When they passed within the decayed structure a flock of crows fluttered off from the ground and fluttered around the rafters as thunder echoed in the distance. They walked between rows of old seats where breaker boys and sorted coal by hand, beyond which was a heavy tarp upon which was a circle of bones, meticulously arranged and all of animals, lizards and possums and cats and dogs and birds and other things which Harmon could not place within the animal kingdom. It was then that Harmon recognized the man for who he was; the bone man of whom the female mule had spoken. He felt uneasy, increasingly so as the man stepped into the circle of ivory remnants and removed therefrom a old and battered tome without title save a strange sigil which Harmon could make neither heads nor tails of.

“What are all those bones from?”

“Animals I have found during my travels.”

The sunglassed man did not look to the bones and seemed not at all perturbed by them and instead flipped open the book and scribbled a couple lines down with a curious pen that looked to have been cast of bone itself. Without forewarning, a woman’s voice sounded from somewhere nearby as rain began to pelt the boarded and broken windows.
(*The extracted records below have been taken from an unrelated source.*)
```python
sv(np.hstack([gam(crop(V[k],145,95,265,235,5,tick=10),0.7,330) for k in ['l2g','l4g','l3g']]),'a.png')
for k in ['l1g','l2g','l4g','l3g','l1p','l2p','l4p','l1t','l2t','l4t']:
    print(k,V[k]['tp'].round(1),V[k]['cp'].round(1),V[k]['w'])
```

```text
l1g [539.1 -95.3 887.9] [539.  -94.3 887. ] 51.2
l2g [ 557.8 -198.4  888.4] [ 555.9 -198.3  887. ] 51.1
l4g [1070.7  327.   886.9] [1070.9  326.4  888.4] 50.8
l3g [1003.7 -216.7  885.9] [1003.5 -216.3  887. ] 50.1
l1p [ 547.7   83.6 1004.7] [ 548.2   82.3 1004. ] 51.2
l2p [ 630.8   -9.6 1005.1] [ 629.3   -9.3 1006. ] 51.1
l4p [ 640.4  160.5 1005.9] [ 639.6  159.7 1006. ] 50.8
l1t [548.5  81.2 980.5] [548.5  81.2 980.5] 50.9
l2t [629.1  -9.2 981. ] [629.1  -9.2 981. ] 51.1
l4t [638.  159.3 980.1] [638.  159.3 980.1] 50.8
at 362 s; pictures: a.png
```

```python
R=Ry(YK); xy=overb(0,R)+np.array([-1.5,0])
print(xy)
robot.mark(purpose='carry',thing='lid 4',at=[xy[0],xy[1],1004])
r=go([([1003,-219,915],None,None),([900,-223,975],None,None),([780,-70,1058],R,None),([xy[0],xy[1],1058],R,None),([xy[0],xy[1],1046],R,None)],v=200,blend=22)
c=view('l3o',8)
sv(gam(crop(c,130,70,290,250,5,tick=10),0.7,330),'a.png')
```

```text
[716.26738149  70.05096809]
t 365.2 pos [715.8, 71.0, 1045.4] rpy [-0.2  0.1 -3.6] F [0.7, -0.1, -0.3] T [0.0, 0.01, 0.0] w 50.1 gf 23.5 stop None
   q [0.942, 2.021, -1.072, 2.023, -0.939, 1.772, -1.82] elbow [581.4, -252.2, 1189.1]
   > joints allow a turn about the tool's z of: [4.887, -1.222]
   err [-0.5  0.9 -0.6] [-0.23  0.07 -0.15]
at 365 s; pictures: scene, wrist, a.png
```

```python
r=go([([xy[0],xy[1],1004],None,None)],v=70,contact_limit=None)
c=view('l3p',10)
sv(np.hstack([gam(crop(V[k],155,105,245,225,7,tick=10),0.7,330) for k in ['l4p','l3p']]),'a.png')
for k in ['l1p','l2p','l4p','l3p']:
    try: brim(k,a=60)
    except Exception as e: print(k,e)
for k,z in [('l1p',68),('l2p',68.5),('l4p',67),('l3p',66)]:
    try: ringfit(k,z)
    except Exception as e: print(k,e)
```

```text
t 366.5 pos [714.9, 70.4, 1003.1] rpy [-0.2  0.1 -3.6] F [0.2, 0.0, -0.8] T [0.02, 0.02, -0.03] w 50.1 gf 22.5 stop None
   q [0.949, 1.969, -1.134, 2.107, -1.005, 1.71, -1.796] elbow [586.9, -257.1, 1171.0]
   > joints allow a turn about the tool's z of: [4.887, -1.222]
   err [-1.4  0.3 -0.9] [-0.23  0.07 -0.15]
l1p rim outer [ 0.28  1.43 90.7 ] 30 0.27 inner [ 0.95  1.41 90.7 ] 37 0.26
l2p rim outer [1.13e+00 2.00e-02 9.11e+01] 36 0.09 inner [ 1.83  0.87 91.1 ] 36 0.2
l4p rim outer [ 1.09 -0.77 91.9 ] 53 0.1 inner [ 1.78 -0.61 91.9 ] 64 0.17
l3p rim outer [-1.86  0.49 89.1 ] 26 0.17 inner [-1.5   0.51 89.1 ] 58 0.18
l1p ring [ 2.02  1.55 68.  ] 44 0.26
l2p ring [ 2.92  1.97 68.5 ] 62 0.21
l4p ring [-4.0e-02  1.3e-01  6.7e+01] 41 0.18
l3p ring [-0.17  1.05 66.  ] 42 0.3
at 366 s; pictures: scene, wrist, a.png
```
“I didn’t know we were having company.”

“Neither did I,” Ryter replied with a broad smile. Harmon turned and beheld a young woman hunched upon one of the old sorting tables; he had missed her upon entering. Her hair was short and cropped at the sides and the left side of her face was covered over with hideous scars that ran the length of her neck and vanished beneath a pale, green parka.

“Don’t be rude. Introduce yourself.”

The woman sighed like a petulant child and then rose and stepped forth from the darkened corner of the room and moved to stand before Harmon.

“Freya Lauren.”

She held out a wool-gloved hand from the ends of which more scars fled up her arm like the aftertracks of some massive species of worm. He took her hand and shook it, “Harmon. Nice to meet you folk. I had seen long ago that some people had set up tents around the breaker but I had never given any thought to people living in it – had always heard it was dangerous.”

“Upper floors are. Wouldn’t recommend you go up there alone.” The woman stated flatly. Harmon got the distinct impression she didn’t care for company.

“I’ll keep that in mind. So, what brought you two here?”

“Just needed in from the rain. Going to have some tea, you want some?”

“Sure.”

The woman turned round and moved to a small portable electric heater which had been set up on the right-middle-most anthracite sorting table. The table was iron and was the thus imperious to the heat and on top of the heater sat a small metal thermos and beside it lay two tin cups and into the cups she poured an aromatic brew.

“Must be nice.”

“What?”

Harmon gestured out to the criss-crossing iron bars of the rafters, “Living here. No taxes.”

The woman nodded.

“Yeah. Sometimes the police come round to chase out those who’d set up tents in the yard; that’s why we don’t keep much on this floor, someone walking by the windows might see us and then its up on trespassing charges. Course, that’s unlikely to happen, police round here are sparse and don’t make much of an effort. Its a long drive from the station all the way down here and a long walk from the power station to the breaker to the conveyor and dumphouse.”

Far behind them Ryter had finished writing in his book and set it upon one of the processing tables and then returned to the circle of bones and began rolling them up into the tarp on which they sat and then deposited them into a old, wooden chest in the far left corner of the room. Then the man ambled back with a tin cup which Freya dutifully poured for him. The trio drank in placid silence and shortly thereafter the rain subsided and Harmon thanked the itinerant duo for their hospitality and said he must be getting back before dark and then left off for home.